However, as described and shown in FIGS. 2 and 3, some combination of horizontal and / or angular deviations are inevitably present in the assembled optical device, thereby preventing the entire optical device, and not only the separate optical elements, from featuring circular symmetry.

For example, optical devices and systems including a peripheral mechanism such as a radiation source, in general, or a light source, in particular, may be subject to further non-uniformities introduced by the source.

In general, it is desirable, but practically impossible, to obtain a source that produces radiation of uniform intensity over the entire field of view, or field of projection.

Integration occurring during exposure time is usually considered in the art as very undesirable.

When taking a picture, for example, too long of an exposure time, or, equivalently, too slow of an aperture speed, can cause blurring or smearing in images of an object.

In the Riggs disclosure, separate optical elements are mounted and separately rotated with different velocities, which places substantial mechanical complexity on such an apparatus.
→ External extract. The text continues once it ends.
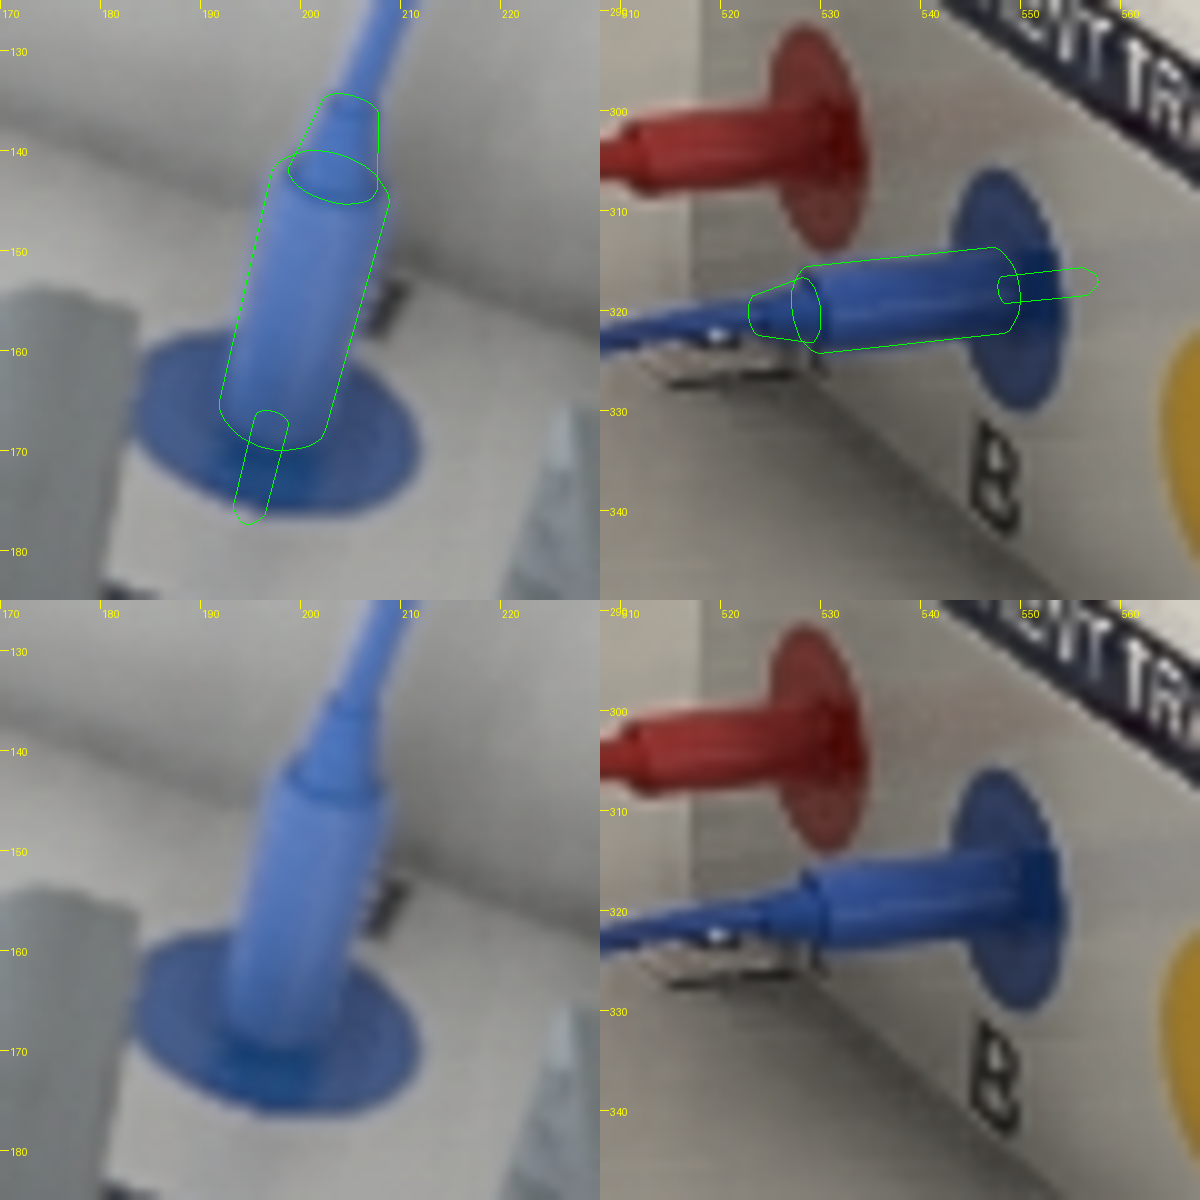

Moreover, the fact that individual optical elements need to be separately handled, prohibits the use of proven, inexpensive and readily available mass produced off-the-shelf sealed optical assemblies such as objectives, which ordinarily cannot be taken apart for facilitating approach to the individual optical elements.

The method thus forces the design, manufacturing, and assembly of totally new and unique optical assemblies, again placing substantial constraints on the practicality of the method.

Additional limitations apparent in the Riggs disclosure are that the method uses a series of separate exposures at time and rotation intervals, which is limited in its effect compared to a single prolonged exposure which better ‘smears’ and diminishes the effect of optical disturbances, and there is not provided a means for aligning the mechanical axis of rotation of the individual lens mounts with the optical axis of the lens being rotated.

A general significant limitation of other prior art methods, is that they deal with effects of optical defects and deviations at the time of manufacture, assembly, and / or set-up of an optical device, for example, by translating, rotating, and aligning optical elements and / or assemblies of the optical device to an optimum configuration and performance level, immediately followed by permanently fixing, such as by cementing, the optical elements and / or assemblies, prior to release of the optical device to an end-user, or prior to use of the optical device by the end-user.

This procedure is very limited, since simple movements of one optical element usually cannot compensate for complex disturbances originating in other optical elements of the same optical device.

Any additional rotation would degrade the performance of the projection unit.

The method is limited by not providing means for correcting various types of optical disturbances, and may even lead to introduction of new systematic disturbances.

As described above, even after applying such devices and methods for diminishing effects of optical defects and deviations, there still remains high likelihood of the presence of optical defects and deviations of the optical device by the time an end-user includes the optical device in an application.

In addition, following repetitive or modified use of an initially optimally configured and performing optical device, optical defects and deviations are expected to appear, thereby limiting further application of the optical device.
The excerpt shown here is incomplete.